The plaintiff has continued to meet with our office and express her continued interest to proceed with this litigation

[74]         At this point, it is not even clear if the plaintiff was made aware that her rights were in jeopardy.  There is no evidence to the effect that anyone ever raised this with her.

[90]         The facts of this case are quite different from those in Chiarelli, supra. In Chiarelli, the court found that there were steps the defence ought reasonably to have taken to protect themselves from prejudice.  This was based on their having received not only notice, but 12 medical reports, so they were aware the injuries were serious.  They were therefore in a position to assess the potential magnitude of the claim and consider the value of taking steps to protect themselves early on.
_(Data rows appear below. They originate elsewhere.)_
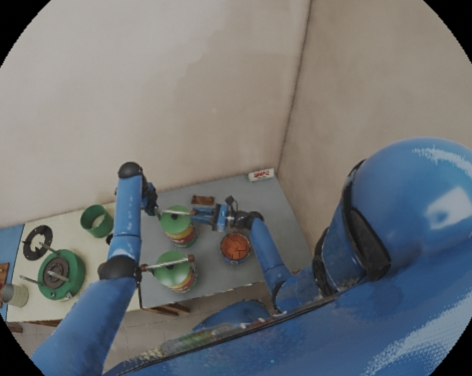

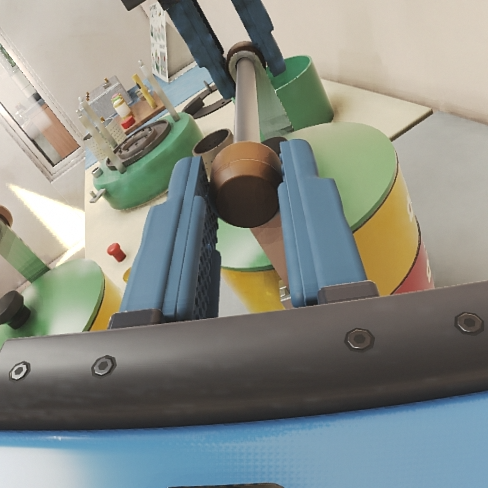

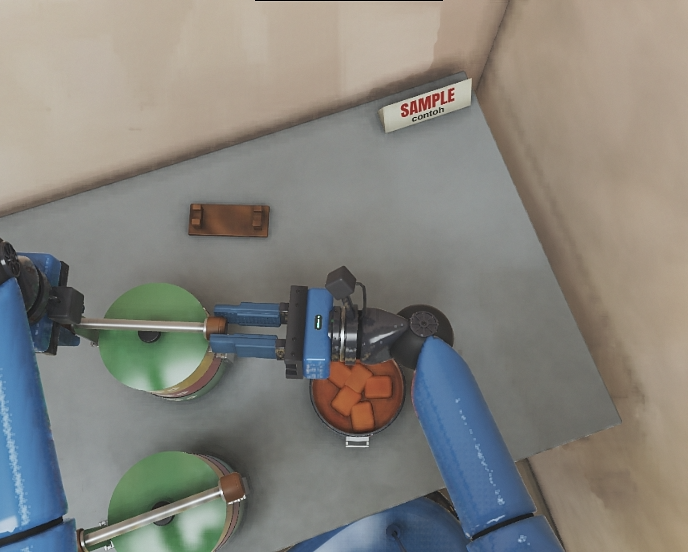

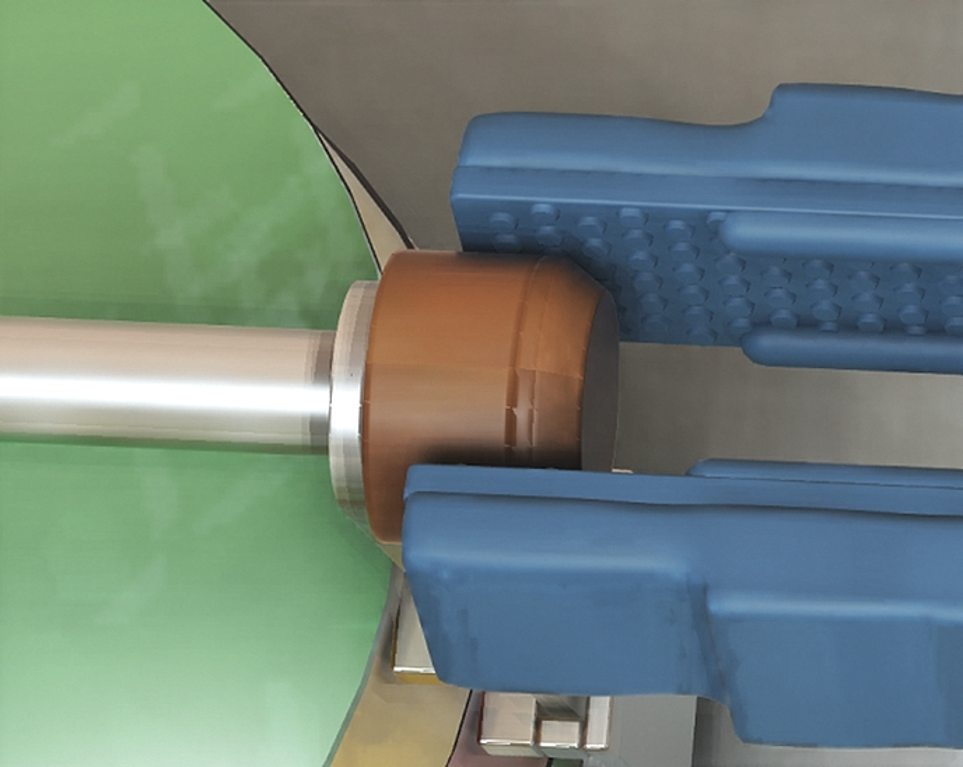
[91]         In this case, it is not even clear that notice was even sent to the defendant or his insurer, let alone received be either.  The defendant had already moved from the address to which notice appears to have been sent while the insurer has no record of having received it.
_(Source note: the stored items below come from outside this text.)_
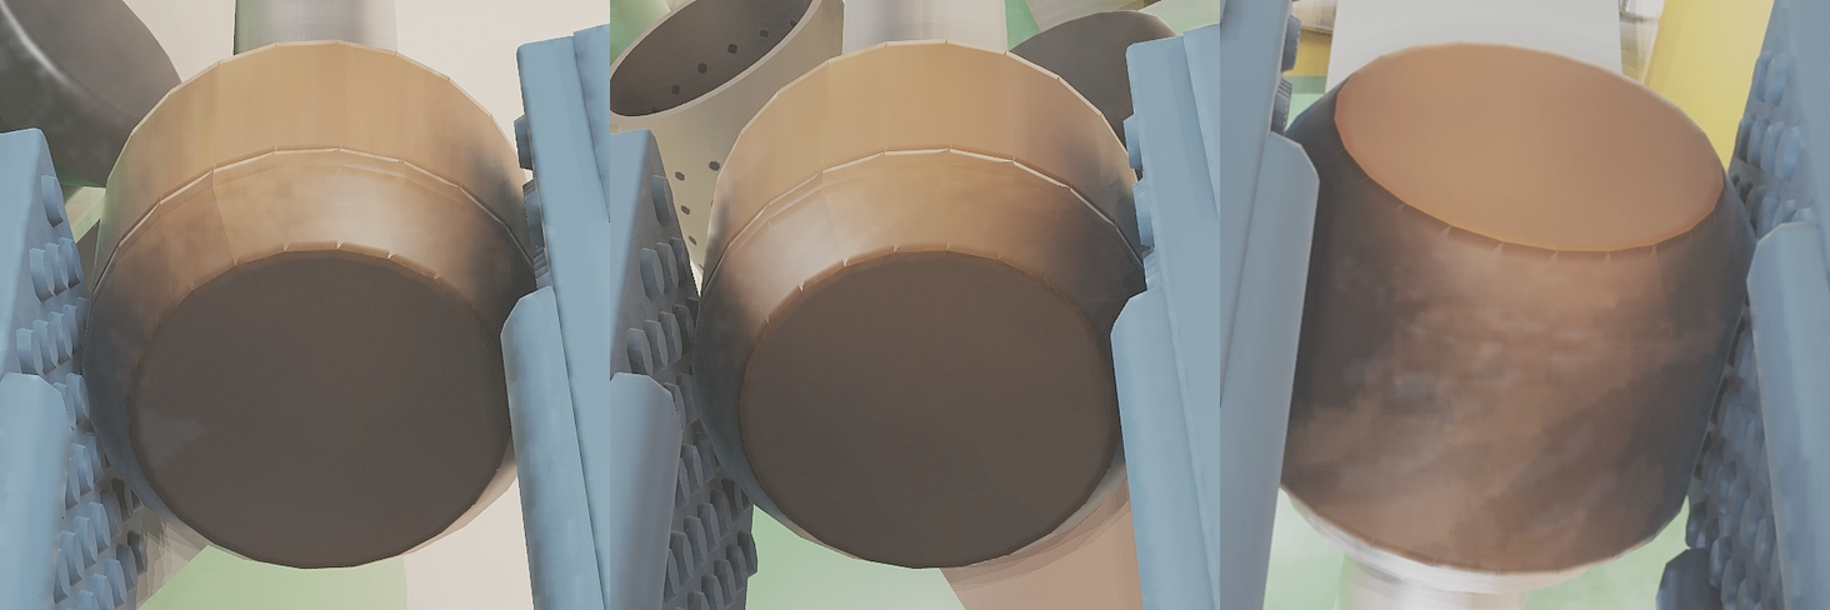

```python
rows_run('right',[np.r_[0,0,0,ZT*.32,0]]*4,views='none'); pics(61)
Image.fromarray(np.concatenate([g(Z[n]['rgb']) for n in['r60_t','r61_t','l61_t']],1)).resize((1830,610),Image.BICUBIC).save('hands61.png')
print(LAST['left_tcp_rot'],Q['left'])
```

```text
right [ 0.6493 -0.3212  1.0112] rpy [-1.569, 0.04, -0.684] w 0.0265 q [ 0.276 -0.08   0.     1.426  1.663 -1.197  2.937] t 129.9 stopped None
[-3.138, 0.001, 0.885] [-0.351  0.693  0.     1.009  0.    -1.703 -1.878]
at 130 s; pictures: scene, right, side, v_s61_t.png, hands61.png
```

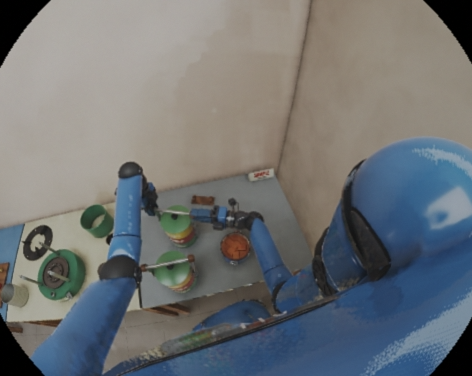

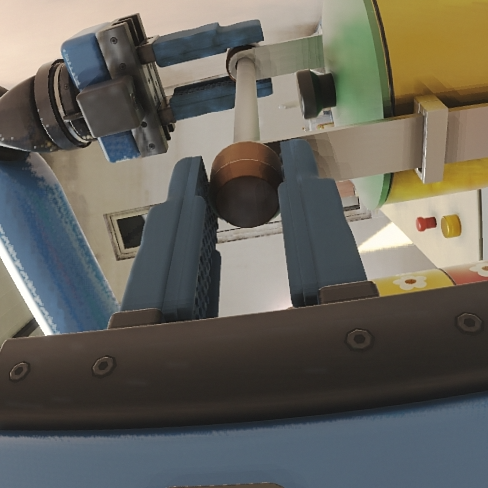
[92]         Even if the notice letter had been sent and received, absent any medical information as to the nature and extent of the injuries suffered, how can the defendant be faulted for not having initiated surveillance and why would the defendant have expected the defence to seek a defence medical assessment?  With whom?  No area of injury had been identified to allow the defendant to identify what kind of specialist they should retain to assess the plaintiff.
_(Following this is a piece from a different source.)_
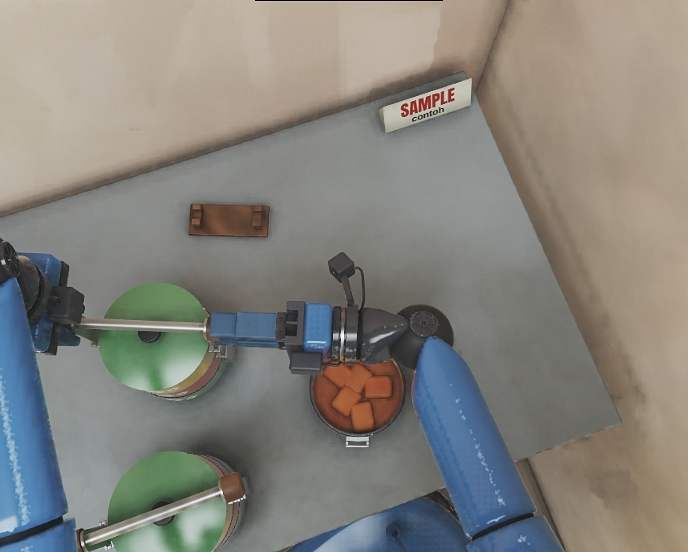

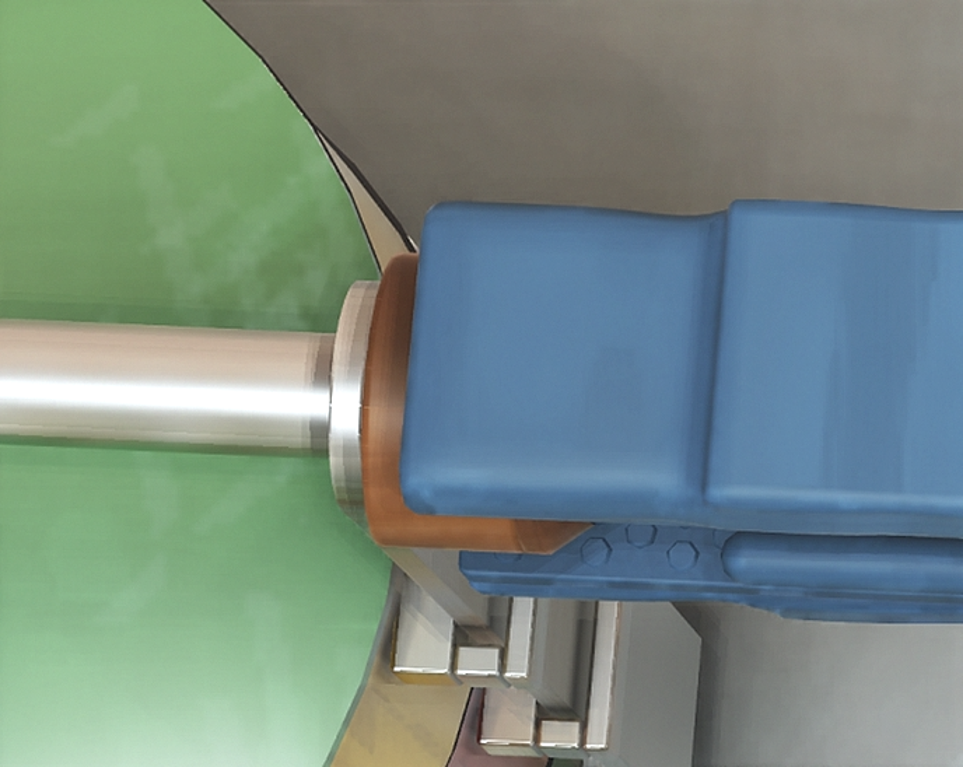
[93]         As in Noori, I conclude that the defence would have suffered irreparable prejudice if validation of service had been permitted at this late date.   They have lost the opportunity to conduct timely surveillance and a vocational assessment.  They have also lost the opportunity to isolate the injuries suffered in this accident as distinct from those suffered in the plaintiff’s fall in May 2013 by way of defence medical examinations.

[94]         It is not reasonable to have expected them to have undertaken any of these steps in the absence of any information at all about the plaintiffs’ alleged injuries or losses.  Although plaintiff’s counsel was seeking and amassing these reports, they simply sat in their own file and none of these materials were forwarded to the defendant to allow them to assess the value of the claim or the work they should undertake to address it.

[95]         At best, the defence received notice and then heard nothing between November 2009 and March 2013.   In view of the two year limitation period and the 6 month period within which to serve the claim, they had no reason to do anything in the absence of service of the claim by June 2011.

[96]         Notice letters are usually sent before a plaintiff is in a position to assess if they can meet the legislative threshold, as the plaintiff alludes in her own pleading.  It is therefore not unusual for insurers to receive a notice that is never followed by an issued statement of claim.

[97]         In this case, it is not even clear if notice of the claim was received, or even sent.  There is no evidence form counsel with carriage at the relevant time addressing the issue.   As a result, the plaintiff’s position regarding prejudice is totally unfounded.

[98]         I am also mindful that a considerable period has now passed since this loss occurred and the parties have not yet gone to examinations for discovery.  Trying to reconstruct the events that led to the accident so long after the fact will be difficult.  When one is looking at a time frame of 6 years, concern about fading memoires is legitimate when liability remains in issue and those memories will have to be relied on.

[99]         For all of the above reasons, I conclude that the motion must be dismissed if I am to do justice between the parties.